United States v. Kevin Howard, No. H-03-CR-093-1 (S.D. Tex.). On June 1, 2009, defendant Kevin Howard entered a guilty plea to one count of falsifying Enron’s books and records. Pursuant to the terms of the plea agreement, Howard faces a maximum sentence of up to 12 months of home detention at sentencing. On November 2, 2009, Judge Vanessa D. Gilmore sentenced Howard to one year of probation, of which nine months are home confinement, and ordered him to pay a $25,000 fine.
United States v. Scott Yeager. On June 18, 2009, the Supreme Court, in a 6-3 vote, issued its decision in Yeager, ruling in favor of petitioner F. Scott Yeager, a former Enron executive who had been acquitted of several securities and wire fraud counts by a jury that deadlocked on the remaining counts in the indictment. The Supreme Court held that an apparent inconsistency between a jury’s verdict of acquittal on some counts and its failure to reach a verdict on other counts does not affect the preclusive force of the acquittals under the Double Jeopardy Clause.
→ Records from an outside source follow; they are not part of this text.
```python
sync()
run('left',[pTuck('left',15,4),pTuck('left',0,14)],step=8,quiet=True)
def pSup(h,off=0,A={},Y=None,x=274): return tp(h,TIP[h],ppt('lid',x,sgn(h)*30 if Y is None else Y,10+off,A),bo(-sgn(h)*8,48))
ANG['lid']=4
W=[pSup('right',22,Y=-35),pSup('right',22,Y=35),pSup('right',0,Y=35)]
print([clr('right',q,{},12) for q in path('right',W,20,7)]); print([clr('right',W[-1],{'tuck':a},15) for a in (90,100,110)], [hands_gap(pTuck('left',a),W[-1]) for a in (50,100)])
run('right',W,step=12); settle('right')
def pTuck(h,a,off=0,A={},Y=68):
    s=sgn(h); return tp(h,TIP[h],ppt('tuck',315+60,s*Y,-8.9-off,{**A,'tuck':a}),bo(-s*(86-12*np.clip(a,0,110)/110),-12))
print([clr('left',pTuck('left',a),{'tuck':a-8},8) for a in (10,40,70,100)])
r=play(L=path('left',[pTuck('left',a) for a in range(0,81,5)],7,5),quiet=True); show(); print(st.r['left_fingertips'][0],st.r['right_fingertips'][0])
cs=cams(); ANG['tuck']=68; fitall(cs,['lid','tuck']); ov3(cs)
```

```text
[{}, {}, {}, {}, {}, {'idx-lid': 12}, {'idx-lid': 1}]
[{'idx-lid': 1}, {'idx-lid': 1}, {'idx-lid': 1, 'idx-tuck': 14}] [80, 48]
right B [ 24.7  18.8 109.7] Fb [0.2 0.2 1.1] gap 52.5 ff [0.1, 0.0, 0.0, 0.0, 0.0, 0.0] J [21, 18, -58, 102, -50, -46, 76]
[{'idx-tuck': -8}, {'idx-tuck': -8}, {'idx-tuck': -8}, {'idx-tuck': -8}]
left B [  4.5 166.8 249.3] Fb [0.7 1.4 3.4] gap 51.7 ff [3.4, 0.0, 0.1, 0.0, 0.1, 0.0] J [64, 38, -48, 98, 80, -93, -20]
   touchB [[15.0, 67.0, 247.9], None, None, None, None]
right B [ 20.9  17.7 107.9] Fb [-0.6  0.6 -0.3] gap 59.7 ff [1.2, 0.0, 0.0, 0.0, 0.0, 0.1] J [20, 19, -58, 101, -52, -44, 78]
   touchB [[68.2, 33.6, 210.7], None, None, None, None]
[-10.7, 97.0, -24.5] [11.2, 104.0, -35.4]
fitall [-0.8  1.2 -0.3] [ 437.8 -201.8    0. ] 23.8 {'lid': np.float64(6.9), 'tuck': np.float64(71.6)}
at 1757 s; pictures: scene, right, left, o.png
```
The Supreme Court stated that “if the possession of insider information was a critical issue of ultimate fact in all of the charges [against him], a jury that decided that issue in his favor protects him from prosecution for any charges for which that [fact] is an essential element.” The Court left open the door, however, for the Fifth Circuit to re-examine its ruling that the jury must have found, when it acquitted Yeager, that Yeager did not possess any material, inside information. On October 19, 2009, on remand from the Supreme Court, the U.S. Court of Appeals for the Fifth Circuit confirmed that the Supreme Court’s holding bars retrial of Yeager and ordered the U.S. District Court for the Southern District of Texas to enter judgments of acquittal on all counts against Yeager. The Order of Acquittal was entered on November 2, 2009.
United States v. Joseph Hirko and Rex Shelby, Nos. H-03-CR-093-4, H-03-093-7 (S.D. Tex.). Joseph Hirko has pleaded guilty to Count 4 of the Seventh Superseding Indictment, charging him with wire fraud, in violation of Title 18, United States Code, Section 1343, and was sentenced on September 28, 2009 to 16 months in prison, 2 years of supervised release and ordered to forfeit $7 million in (which will be applied to a restitution fund). As part of his plea agreement, Hirko agreed to cooperate fully with the government’s ongoing criminal prosecution of individuals at EBS. At sentencing, the remaining charges against Hirko were dismissed. Co-defendant Rex Shelby is awaiting trial on charges of conspiracy to commit wire and securities fraud, securities fraud, and insider trading. A pre-trial conference has been set in Shelby’s case for November 16, 2009 at 9:30 a.m. before Judge Vanessa D. Gilmore in Courtroom 9A, United States Courthouse, 515 Rusk Avenue, Houston, Texas.
Updated information on these events and other future court proceedings in Enron-related cases is available on the Criminal Division's Victim Witness webpage at:
http://www.usdoj.gov/criminal/vns/index.html.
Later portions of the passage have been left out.